Die Kfz-Versicherung blieb auch 2024 ein Verlustgeschäft. Zwar verbesserte sich die Lage leicht, doch nur wenige Anbieter arbeiteten wieder kostendeckend. Welche Versicherer die Trendwende geschafft haben, zeigt Versicherungsbote in einer neuen Bildstrecke.
Hintergrund: Die wirtschaftliche Krise der Kfz-Versicherung hat sich über Jahre aufgebaut. Intensiver Preiswettbewerb – insbesondere über Vergleichsportale – sowie eine lange Zeit zu zögerliche Prämienpolitik haben die Kalkulation vieler Anbieter geschwächt. Seit 2021 verschärften zusätzlich stark steigende Ersatzteilpreise und höhere Werkstattkosten den Druck auf die Sparte erheblich.

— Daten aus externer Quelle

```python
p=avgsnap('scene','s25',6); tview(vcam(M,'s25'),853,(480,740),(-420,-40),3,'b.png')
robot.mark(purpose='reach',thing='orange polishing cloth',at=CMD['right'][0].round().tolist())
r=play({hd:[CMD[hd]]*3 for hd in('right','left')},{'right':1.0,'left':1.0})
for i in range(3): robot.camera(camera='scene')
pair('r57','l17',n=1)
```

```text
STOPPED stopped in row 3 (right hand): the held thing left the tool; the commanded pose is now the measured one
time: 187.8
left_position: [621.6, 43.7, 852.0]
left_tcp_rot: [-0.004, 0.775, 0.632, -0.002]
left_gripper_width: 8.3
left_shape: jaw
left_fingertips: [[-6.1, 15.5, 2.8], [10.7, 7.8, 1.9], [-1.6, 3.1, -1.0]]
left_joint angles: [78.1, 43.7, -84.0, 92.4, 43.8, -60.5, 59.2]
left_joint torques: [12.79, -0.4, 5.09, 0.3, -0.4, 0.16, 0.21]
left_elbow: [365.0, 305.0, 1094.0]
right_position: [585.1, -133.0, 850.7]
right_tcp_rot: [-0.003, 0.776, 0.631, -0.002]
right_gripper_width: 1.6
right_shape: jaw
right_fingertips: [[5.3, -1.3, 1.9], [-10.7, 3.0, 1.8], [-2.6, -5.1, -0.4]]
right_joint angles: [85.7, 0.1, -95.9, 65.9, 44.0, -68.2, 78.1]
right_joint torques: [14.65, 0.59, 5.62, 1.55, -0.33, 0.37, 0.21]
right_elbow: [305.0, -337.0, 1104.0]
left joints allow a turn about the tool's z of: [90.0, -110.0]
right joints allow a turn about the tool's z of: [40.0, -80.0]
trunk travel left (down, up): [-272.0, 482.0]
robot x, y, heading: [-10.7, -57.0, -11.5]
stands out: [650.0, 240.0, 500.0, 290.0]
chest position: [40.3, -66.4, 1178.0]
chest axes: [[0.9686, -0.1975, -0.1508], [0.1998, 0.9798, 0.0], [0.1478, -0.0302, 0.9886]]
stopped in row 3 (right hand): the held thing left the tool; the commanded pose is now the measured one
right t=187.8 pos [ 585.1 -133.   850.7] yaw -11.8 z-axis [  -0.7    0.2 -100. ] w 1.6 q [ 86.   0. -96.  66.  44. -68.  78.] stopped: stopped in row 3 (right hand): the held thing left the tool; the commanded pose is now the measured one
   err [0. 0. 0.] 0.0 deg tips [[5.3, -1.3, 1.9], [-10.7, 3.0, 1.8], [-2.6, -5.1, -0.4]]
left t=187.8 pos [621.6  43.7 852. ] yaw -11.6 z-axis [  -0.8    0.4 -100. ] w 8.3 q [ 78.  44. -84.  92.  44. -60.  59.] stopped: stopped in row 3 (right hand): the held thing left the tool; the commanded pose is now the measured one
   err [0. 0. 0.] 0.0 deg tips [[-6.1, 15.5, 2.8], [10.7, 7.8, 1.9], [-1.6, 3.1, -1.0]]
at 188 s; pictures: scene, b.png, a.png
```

Im Jahr 2023 erreichte diese Entwicklung ihren Höhepunkt: Erstmals arbeitete kein großer Kfz-Versicherer mehr kostendeckend. Die Schaden-Kosten-Quote lag branchenweit über einhundert Prozent – die Beitragseinnahmen reichten damit nicht mehr aus, um Schäden und Kosten zu decken.
Was hat sich 2024 verändert?
Nach dem historischen Verlustjahr steuerten die Versicherer deutlich gegen. Die gebuchten Bruttoprämien der 50 größten Anbieter stiegen 2024 um 11,8 Prozent auf durchschnittlich 609,73 Millionen Euro je Unternehmen. Auch auf Vertragsebene wurde die Anpassung sichtbar: Die durchschnittliche Prämie je Vertrag erhöhte sich von 253,76 Euro auf 275,49 Euro – ein Plus von 8,6 Prozent innerhalb eines Jahres.
Gleichzeitig zeigte sich erstmals eine Entlastung auf der Schadenseite – allerdings auf hohem Niveau. Die Schadenaufwendungen stiegen 2024 nur noch um 2,6 Prozent, nachdem sie im Vorjahr um 16,9 Prozent zugelegt hatten. In der Folge sank die durchschnittliche Schadenquote über die 50 größten Anbieter hinweg deutlich von 107,60 Prozent auf 97,36 Prozent. Der Prämienanstieg reichte aus, um die Schaden-Kosten-Quote deutlich zu senken – von 112,2 auf 106,6 Prozent. Die Branche blieb damit jedoch klar oberhalb der Kostendeckungsschwelle. Im Durchschnitt geben die Versicherer weiterhin mehr für Schäden und Verwaltung aus, als sie über Prämien einnehmen.
Versicherungsbote stellt in seiner Bildstrecke alle Anbieter mit auskömmlichen Quoten vor
Nur 11 der 50 größten Anbieter erreichten 2024 eine Schaden-Kosten-Quote von unter 100 Prozent – und arbeiteten damit kostendeckend. Versicherungsbote stellt diese Versicherer in einer neuen Bildstrecke vor. Bei der Einordnung der Ergebnisse ist jedoch Vorsicht geboten. Nach den erheblichen Verwerfungen der vergangenen Jahre ist noch offen, ob die erreichte Kostendeckung nachhaltig ist oder lediglich eine Momentaufnahme darstellt. Die Schadenentwicklung bleibt volatil, und auch auf der Prämienseite sind weitere Anpassungen zu erwarten.
Zudem zeigen die Daten, dass das Preisniveau eine wichtige Rolle spielt: Auffällig ist, dass sich unter den Anbietern mit besonders hohen Schaden-Kosten-Quoten überdurchschnittlich viele Versicherer im oberen Preissegment finden – ein Zusammenhang, den Versicherungsbote bereits an anderer Stelle aufgezeigt hat. Darüber hinaus erlaubt die Schaden-Kosten-Quote allein keine vollständige Bewertung der Geschäftspolitik. Sie gibt keine Auskunft darüber, wie Schäden reguliert werden oder welches Leistungsniveau den Verträgen zugrunde liegt.
Die Ergebnisse sollten daher im Kontext der jeweiligen Geschäftsmodelle und Marktsegmente betrachtet werden. Basis der Analyse ist der „Branchenmonitor Kfz-Versicherung 2025" der V.E.R.S. Leipzig GmbH, der die 50 größten Versicherer (und damit rund 90 Prozent des gesamten Kfz-Prämienvolumens) abdeckt und Kennzahlen der Jahre 2019 bis 2024 analysiert. Dieser kann wie immer (kostenpflichtig) auf der Webseite der Leipziger Experten bestellt werden.